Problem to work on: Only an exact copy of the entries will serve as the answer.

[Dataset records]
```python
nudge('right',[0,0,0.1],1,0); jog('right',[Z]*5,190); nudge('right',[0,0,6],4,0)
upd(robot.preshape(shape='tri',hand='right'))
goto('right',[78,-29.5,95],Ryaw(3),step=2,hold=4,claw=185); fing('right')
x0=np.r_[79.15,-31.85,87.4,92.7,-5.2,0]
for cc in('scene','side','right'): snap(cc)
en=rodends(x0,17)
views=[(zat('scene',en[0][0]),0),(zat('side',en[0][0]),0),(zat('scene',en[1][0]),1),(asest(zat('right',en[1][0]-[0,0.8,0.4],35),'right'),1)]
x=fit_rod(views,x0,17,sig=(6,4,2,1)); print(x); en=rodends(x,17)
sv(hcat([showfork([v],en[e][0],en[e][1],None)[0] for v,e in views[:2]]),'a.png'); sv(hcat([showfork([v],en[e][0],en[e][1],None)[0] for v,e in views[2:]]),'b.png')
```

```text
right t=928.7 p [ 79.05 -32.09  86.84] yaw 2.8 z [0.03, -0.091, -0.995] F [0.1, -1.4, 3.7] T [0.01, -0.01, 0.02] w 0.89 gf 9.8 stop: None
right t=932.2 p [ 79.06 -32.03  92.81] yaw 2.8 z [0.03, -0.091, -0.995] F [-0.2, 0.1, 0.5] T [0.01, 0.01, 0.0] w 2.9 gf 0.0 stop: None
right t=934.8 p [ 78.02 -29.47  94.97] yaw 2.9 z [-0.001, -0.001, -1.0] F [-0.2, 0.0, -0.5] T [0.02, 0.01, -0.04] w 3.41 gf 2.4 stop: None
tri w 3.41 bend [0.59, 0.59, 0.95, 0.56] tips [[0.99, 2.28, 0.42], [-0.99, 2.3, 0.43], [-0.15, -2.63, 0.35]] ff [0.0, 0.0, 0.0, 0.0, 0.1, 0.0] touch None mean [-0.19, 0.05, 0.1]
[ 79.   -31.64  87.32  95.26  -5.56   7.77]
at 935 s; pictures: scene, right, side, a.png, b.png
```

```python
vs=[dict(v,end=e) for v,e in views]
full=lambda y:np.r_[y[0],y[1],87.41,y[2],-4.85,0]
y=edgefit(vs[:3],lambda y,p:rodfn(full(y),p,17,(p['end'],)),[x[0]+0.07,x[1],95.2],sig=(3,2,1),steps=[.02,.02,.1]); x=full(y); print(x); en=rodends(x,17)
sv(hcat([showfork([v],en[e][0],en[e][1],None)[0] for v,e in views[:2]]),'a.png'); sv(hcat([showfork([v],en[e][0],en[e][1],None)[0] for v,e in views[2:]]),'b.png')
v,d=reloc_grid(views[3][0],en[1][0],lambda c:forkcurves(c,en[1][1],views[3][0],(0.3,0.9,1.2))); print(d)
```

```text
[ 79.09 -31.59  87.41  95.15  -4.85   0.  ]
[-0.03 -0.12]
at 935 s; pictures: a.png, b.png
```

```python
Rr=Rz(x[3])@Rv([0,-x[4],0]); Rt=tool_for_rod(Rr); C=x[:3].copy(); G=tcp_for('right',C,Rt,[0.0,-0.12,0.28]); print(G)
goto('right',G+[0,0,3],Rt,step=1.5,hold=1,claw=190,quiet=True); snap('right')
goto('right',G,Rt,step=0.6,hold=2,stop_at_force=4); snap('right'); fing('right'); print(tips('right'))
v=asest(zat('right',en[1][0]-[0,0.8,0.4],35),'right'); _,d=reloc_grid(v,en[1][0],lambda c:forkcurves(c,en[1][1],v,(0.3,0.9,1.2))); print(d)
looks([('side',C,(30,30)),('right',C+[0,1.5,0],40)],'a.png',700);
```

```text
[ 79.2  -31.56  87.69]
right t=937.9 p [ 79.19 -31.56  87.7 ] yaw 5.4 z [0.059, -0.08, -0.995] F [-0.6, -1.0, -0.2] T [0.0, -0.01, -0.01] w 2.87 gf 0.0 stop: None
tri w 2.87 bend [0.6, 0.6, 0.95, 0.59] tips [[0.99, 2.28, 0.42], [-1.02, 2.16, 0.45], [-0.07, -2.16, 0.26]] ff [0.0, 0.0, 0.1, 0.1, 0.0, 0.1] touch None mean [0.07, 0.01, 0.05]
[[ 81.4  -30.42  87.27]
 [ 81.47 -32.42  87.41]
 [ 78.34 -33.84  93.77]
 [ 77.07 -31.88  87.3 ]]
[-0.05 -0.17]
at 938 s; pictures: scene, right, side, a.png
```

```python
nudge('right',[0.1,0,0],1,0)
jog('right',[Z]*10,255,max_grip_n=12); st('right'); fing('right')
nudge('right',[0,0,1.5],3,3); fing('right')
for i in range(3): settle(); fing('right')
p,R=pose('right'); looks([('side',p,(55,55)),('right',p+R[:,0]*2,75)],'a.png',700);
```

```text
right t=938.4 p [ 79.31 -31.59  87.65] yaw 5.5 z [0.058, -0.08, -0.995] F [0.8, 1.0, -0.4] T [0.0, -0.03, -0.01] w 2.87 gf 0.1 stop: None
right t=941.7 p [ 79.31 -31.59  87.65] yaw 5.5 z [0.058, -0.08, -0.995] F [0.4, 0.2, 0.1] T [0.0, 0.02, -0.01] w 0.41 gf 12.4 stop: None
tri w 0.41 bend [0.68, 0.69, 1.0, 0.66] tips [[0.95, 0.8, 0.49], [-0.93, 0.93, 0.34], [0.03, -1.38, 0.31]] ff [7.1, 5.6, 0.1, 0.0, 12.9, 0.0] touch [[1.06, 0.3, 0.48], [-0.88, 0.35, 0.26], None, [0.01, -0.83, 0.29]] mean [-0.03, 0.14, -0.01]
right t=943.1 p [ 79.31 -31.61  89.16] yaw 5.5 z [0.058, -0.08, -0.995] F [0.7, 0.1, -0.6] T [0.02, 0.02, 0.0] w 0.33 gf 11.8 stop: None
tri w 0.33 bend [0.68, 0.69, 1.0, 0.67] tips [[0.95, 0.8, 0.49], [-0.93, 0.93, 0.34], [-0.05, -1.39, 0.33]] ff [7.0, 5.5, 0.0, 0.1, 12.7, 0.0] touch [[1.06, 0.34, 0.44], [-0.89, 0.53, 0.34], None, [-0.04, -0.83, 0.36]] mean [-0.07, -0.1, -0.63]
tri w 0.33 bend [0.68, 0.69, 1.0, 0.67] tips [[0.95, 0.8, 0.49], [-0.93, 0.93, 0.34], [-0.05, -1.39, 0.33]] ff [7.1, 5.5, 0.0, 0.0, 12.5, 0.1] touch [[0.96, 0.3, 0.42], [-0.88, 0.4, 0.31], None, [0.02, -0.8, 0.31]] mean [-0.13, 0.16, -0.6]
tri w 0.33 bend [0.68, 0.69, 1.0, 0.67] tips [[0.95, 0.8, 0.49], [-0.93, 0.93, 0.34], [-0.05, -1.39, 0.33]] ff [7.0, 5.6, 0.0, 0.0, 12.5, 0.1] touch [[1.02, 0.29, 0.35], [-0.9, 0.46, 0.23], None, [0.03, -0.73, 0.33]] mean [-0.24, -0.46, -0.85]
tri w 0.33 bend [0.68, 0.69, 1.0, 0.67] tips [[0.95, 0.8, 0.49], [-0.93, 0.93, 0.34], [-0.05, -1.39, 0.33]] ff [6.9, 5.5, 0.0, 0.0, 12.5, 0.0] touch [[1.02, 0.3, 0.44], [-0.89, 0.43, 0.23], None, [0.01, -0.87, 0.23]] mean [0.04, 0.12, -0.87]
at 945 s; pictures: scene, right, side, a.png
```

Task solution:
```python
nudge('right',[0,0,0.1],1,0); jog('right',[Z]*5,190); nudge('right',[0,0,6],4,0)
upd(robot.preshape(shape='tri',hand='right'))
goto('right',[78,-29.5,95],Ryaw(3),step=2,hold=4,claw=185); fing('right')
x0=np.r_[79.15,-31.85,87.4,92.7,-5.2,0]
for cc in('scene','side','right'): snap(cc)
en=rodends(x0,17)
views=[(zat('scene',en[0][0]),0),(zat('side',en[0][0]),0),(zat('scene',en[1][0]),1),(asest(zat('right',en[1][0]-[0,0.8,0.4],35),'right'),1)]
x=fit_rod(views,x0,17,sig=(6,4,2,1)); print(x); en=rodends(x,17)
sv(hcat([showfork([v],en[e][0],en[e][1],None)[0] for v,e in views[:2]]),'a.png'); sv(hcat([showfork([v],en[e][0],en[e][1],None)[0] for v,e in views[2:]]),'b.png')
```

```text
right t=928.7 p [ 79.05 -32.09  86.84] yaw 2.8 z [0.03, -0.091, -0.995] F [0.1, -1.4, 3.7] T [0.01, -0.01, 0.02] w 0.89 gf 9.8 stop: None
right t=932.2 p [ 79.06 -32.03  92.81] yaw 2.8 z [0.03, -0.091, -0.995] F [-0.2, 0.1, 0.5] T [0.01, 0.01, 0.0] w 2.9 gf 0.0 stop: None
right t=934.8 p [ 78.02 -29.47  94.97] yaw 2.9 z [-0.001, -0.001, -1.0] F [-0.2, 0.0, -0.5] T [0.02, 0.01, -0.04] w 3.41 gf 2.4 stop: None
tri w 3.41 bend [0.59, 0.59, 0.95, 0.56] tips [[0.99, 2.28, 0.42], [-0.99, 2.3, 0.43], [-0.15, -2.63, 0.35]] ff [0.0, 0.0, 0.0, 0.0, 0.1, 0.0] touch None mean [-0.19, 0.05, 0.1]
[ 79.   -31.64  87.32  95.26  -5.56   7.77]
at 935 s; pictures: scene, right, side, a.png, b.png
```

```python
vs=[dict(v,end=e) for v,e in views]
full=lambda y:np.r_[y[0],y[1],87.41,y[2],-4.85,0]
y=edgefit(vs[:3],lambda y,p:rodfn(full(y),p,17,(p['end'],)),[x[0]+0.07,x[1],95.2],sig=(3,2,1),steps=[.02,.02,.1]); x=full(y); print(x); en=rodends(x,17)
sv(hcat([showfork([v],en[e][0],en[e][1],None)[0] for v,e in views[:2]]),'a.png'); sv(hcat([showfork([v],en[e][0],en[e][1],None)[0] for v,e in views[2:]]),'b.png')
v,d=reloc_grid(views[3][0],en[1][0],lambda c:forkcurves(c,en[1][1],views[3][0],(0.3,0.9,1.2))); print(d)
```

```text
[ 79.09 -31.59  87.41  95.15  -4.85   0.  ]
[-0.03 -0.12]
at 935 s; pictures: a.png, b.png
```

```python
Rr=Rz(x[3])@Rv([0,-x[4],0]); Rt=tool_for_rod(Rr); C=x[:3].copy(); G=tcp_for('right',C,Rt,[0.0,-0.12,0.28]); print(G)
goto('right',G+[0,0,3],Rt,step=1.5,hold=1,claw=190,quiet=True); snap('right')
goto('right',G,Rt,step=0.6,hold=2,stop_at_force=4); snap('right'); fing('right'); print(tips('right'))
v=asest(zat('right',en[1][0]-[0,0.8,0.4],35),'right'); _,d=reloc_grid(v,en[1][0],lambda c:forkcurves(c,en[1][1],v,(0.3,0.9,1.2))); print(d)
looks([('side',C,(30,30)),('right',C+[0,1.5,0],40)],'a.png',700);
```

```text
[ 79.2  -31.56  87.69]
right t=937.9 p [ 79.19 -31.56  87.7 ] yaw 5.4 z [0.059, -0.08, -0.995] F [-0.6, -1.0, -0.2] T [0.0, -0.01, -0.01] w 2.87 gf 0.0 stop: None
tri w 2.87 bend [0.6, 0.6, 0.95, 0.59] tips [[0.99, 2.28, 0.42], [-1.02, 2.16, 0.45], [-0.07, -2.16, 0.26]] ff [0.0, 0.0, 0.1, 0.1, 0.0, 0.1] touch None mean [0.07, 0.01, 0.05]
[[ 81.4  -30.42  87.27]
 [ 81.47 -32.42  87.41]
 [ 78.34 -33.84  93.77]
 [ 77.07 -31.88  87.3 ]]
[-0.05 -0.17]
at 938 s; pictures: scene, right, side, a.png
```

```python
nudge('right',[0.1,0,0],1,0)
jog('right',[Z]*10,255,max_grip_n=12); st('right'); fing('right')
nudge('right',[0,0,1.5],3,3); fing('right')
for i in range(3): settle(); fing('right')
p,R=pose('right'); looks([('side',p,(55,55)),('right',p+R[:,0]*2,75)],'a.png',700);
```

```text
right t=938.4 p [ 79.31 -31.59  87.65] yaw 5.5 z [0.058, -0.08, -0.995] F [0.8, 1.0, -0.4] T [0.0, -0.03, -0.01] w 2.87 gf 0.1 stop: None
right t=941.7 p [ 79.31 -31.59  87.65] yaw 5.5 z [0.058, -0.08, -0.995] F [0.4, 0.2, 0.1] T [0.0, 0.02, -0.01] w 0.41 gf 12.4 stop: None
tri w 0.41 bend [0.68, 0.69, 1.0, 0.66] tips [[0.95, 0.8, 0.49], [-0.93, 0.93, 0.34], [0.03, -1.38, 0.31]] ff [7.1, 5.6, 0.1, 0.0, 12.9, 0.0] touch [[1.06, 0.3, 0.48], [-0.88, 0.35, 0.26], None, [0.01, -0.83, 0.29]] mean [-0.03, 0.14, -0.01]
right t=943.1 p [ 79.31 -31.61  89.16] yaw 5.5 z [0.058, -0.08, -0.995] F [0.7, 0.1, -0.6] T [0.02, 0.02, 0.0] w 0.33 gf 11.8 stop: None
tri w 0.33 bend [0.68, 0.69, 1.0, 0.67] tips [[0.95, 0.8, 0.49], [-0.93, 0.93, 0.34], [-0.05, -1.39, 0.33]] ff [7.0, 5.5, 0.0, 0.1, 12.7, 0.0] touch [[1.06, 0.34, 0.44], [-0.89, 0.53, 0.34], None, [-0.04, -0.83, 0.36]] mean [-0.07, -0.1, -0.63]
tri w 0.33 bend [0.68, 0.69, 1.0, 0.67] tips [[0.95, 0.8, 0.49], [-0.93, 0.93, 0.34], [-0.05, -1.39, 0.33]] ff [7.1, 5.5, 0.0, 0.0, 12.5, 0.1] touch [[0.96, 0.3, 0.42], [-0.88, 0.4, 0.31], None, [0.02, -0.8, 0.31]] mean [-0.13, 0.16, -0.6]
tri w 0.33 bend [0.68, 0.69, 1.0, 0.67] tips [[0.95, 0.8, 0.49], [-0.93, 0.93, 0.34], [-0.05, -1.39, 0.33]] ff [7.0, 5.6, 0.0, 0.0, 12.5, 0.1] touch [[1.02, 0.29, 0.35], [-0.9, 0.46, 0.23], None, [0.03, -0.73, 0.33]] mean [-0.24, -0.46, -0.85]
tri w 0.33 bend [0.68, 0.69, 1.0, 0.67] tips [[0.95, 0.8, 0.49], [-0.93, 0.93, 0.34], [-0.05, -1.39, 0.33]] ff [6.9, 5.5, 0.0, 0.0, 12.5, 0.0] touch [[1.02, 0.3, 0.44], [-0.89, 0.43, 0.23], None, [0.01, -0.87, 0.23]] mean [0.04, 0.12, -0.87]
at 945 s; pictures: scene, right, side, a.png
```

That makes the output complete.